Sexually transmitted diseases are known to cause significant morbidity to infected patients, especially women. Many of these diseases pose a significant risk to the fetus and neonate of infected obstetric patients. Congenital infection with syphilis is common in affected mothers and can lead to a variety of birth defects or even neonatal death. Given that both the severity of illness and success of treatment in the neonate depends largely on the timing and adequacy of maternal identification and treatment, early and appropriate maternal screening is key in minimizing the transplacental or direct-contact transmission of disease.

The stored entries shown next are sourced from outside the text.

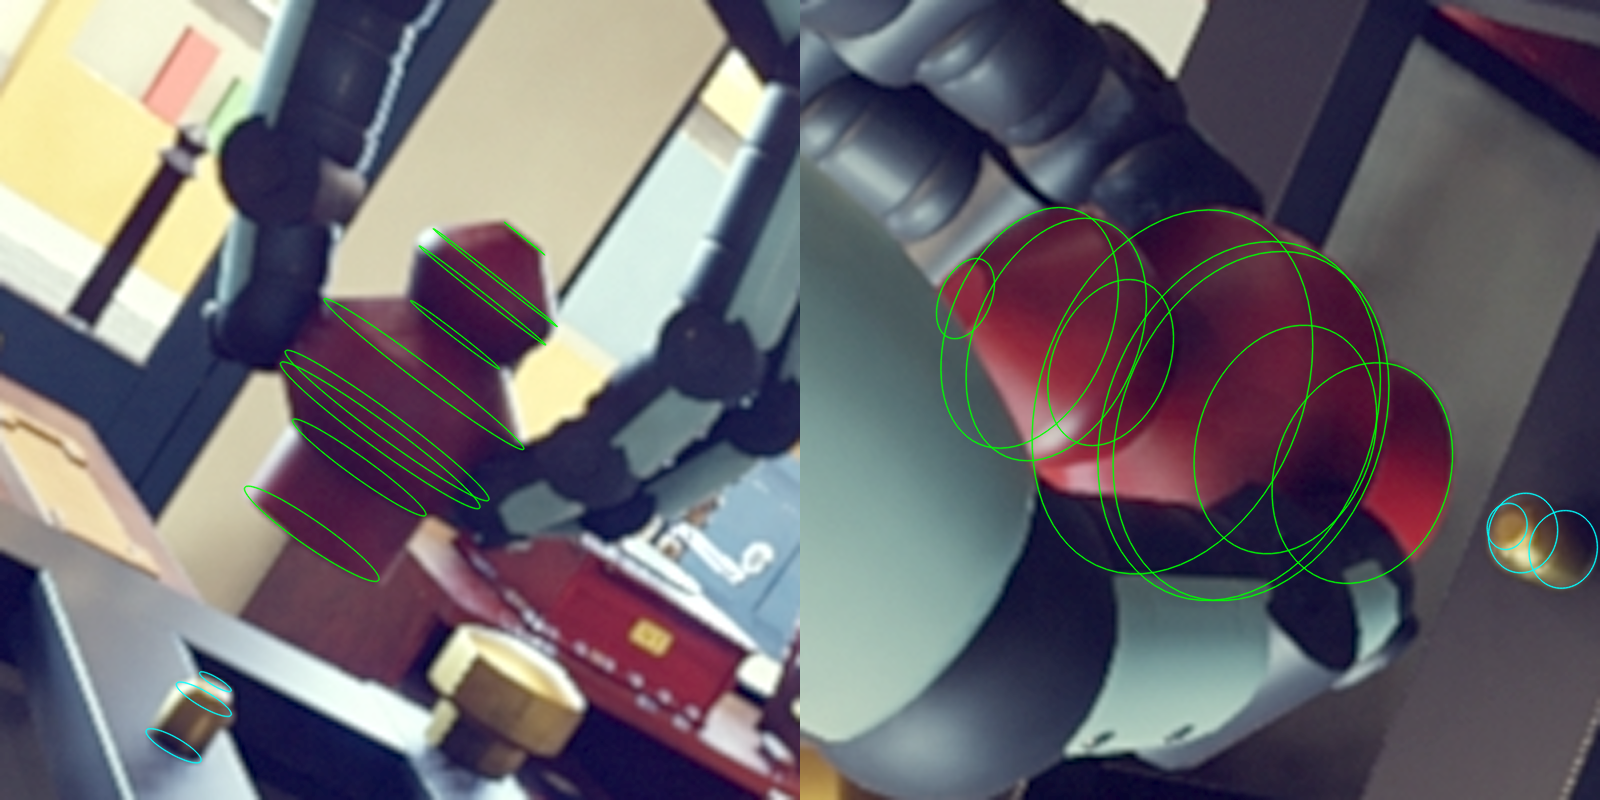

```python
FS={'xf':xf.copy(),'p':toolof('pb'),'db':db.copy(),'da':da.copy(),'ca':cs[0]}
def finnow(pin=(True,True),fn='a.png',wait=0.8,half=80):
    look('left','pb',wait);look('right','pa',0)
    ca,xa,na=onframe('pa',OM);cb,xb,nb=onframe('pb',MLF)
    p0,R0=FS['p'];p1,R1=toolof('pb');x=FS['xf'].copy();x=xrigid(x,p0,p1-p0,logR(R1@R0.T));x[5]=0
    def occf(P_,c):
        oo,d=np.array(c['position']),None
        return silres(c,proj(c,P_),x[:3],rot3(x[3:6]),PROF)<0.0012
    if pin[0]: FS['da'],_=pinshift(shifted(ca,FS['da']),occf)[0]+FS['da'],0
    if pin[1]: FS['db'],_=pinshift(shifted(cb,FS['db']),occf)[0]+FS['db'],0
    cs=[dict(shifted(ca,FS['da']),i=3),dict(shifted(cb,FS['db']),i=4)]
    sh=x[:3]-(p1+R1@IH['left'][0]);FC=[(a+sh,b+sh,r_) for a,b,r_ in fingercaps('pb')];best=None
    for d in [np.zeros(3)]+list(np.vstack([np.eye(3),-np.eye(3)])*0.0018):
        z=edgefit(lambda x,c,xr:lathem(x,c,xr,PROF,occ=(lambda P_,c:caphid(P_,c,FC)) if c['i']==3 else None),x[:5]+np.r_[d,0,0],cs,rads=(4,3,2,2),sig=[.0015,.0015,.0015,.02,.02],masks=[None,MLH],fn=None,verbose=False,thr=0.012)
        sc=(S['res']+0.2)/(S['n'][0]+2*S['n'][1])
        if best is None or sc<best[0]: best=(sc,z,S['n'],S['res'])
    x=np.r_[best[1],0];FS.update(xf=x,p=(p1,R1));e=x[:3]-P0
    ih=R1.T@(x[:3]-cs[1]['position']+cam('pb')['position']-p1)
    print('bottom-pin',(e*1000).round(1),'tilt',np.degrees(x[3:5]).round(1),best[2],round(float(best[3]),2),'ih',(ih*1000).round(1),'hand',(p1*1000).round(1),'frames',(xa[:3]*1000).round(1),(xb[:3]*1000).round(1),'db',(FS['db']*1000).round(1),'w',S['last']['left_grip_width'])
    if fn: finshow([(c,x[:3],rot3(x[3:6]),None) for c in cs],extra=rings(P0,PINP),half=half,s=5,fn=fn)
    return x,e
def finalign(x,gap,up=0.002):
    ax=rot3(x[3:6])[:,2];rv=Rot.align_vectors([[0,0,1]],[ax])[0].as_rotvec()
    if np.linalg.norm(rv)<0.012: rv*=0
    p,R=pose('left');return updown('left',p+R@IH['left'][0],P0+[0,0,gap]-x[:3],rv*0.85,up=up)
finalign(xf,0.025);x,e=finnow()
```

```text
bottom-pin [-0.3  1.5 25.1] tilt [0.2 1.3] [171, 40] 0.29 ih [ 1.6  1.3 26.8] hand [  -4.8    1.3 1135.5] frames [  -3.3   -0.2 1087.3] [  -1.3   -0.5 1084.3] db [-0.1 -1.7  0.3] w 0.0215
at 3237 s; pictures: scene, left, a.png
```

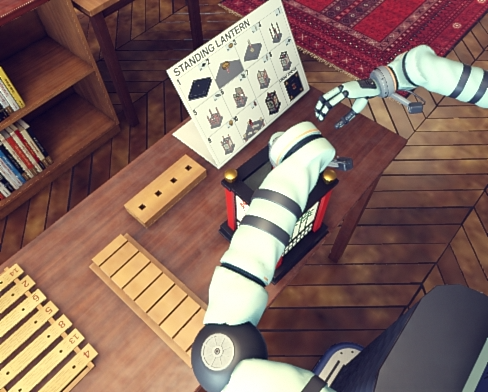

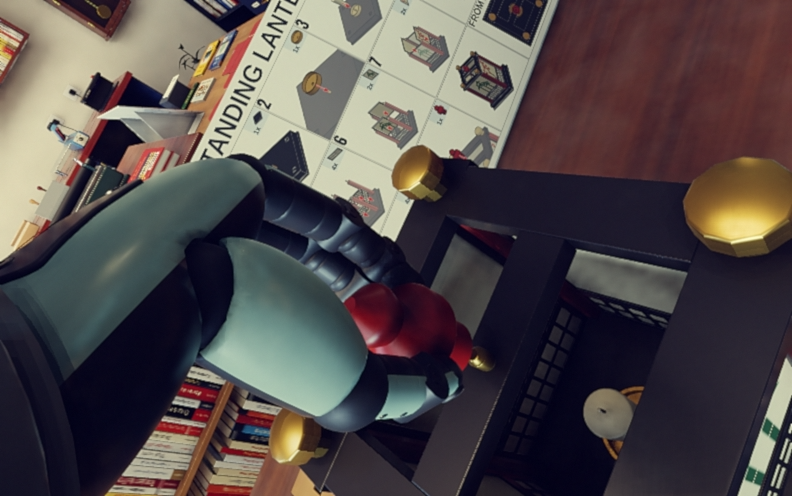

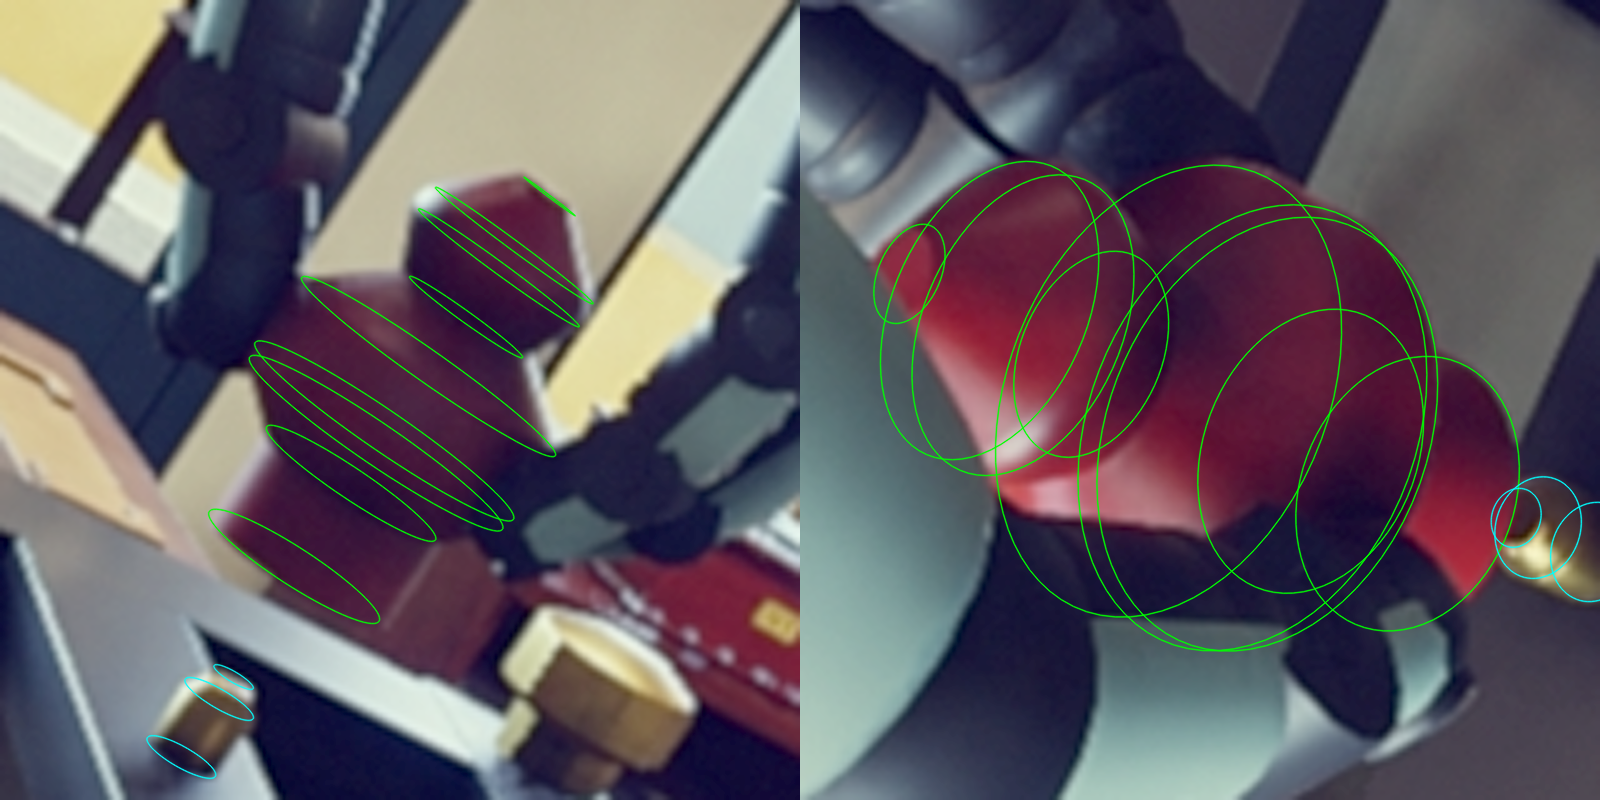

Other, more common infections likewise represent a potential source of significant neonatal morbidity. It has been well established that untreated maternal chlamydia or gonorrhea infection at time of delivery frequently leads to neonatal infection in the form of a severe conjunctivitis, pneumonia, or neonatal sepsis. HIV infection carries with it significant potential for mortality, long-term morbidity, and social cost if not diagnosed in pregnancy. Early intervention in pregnancy can lower vertical transmission dramatically.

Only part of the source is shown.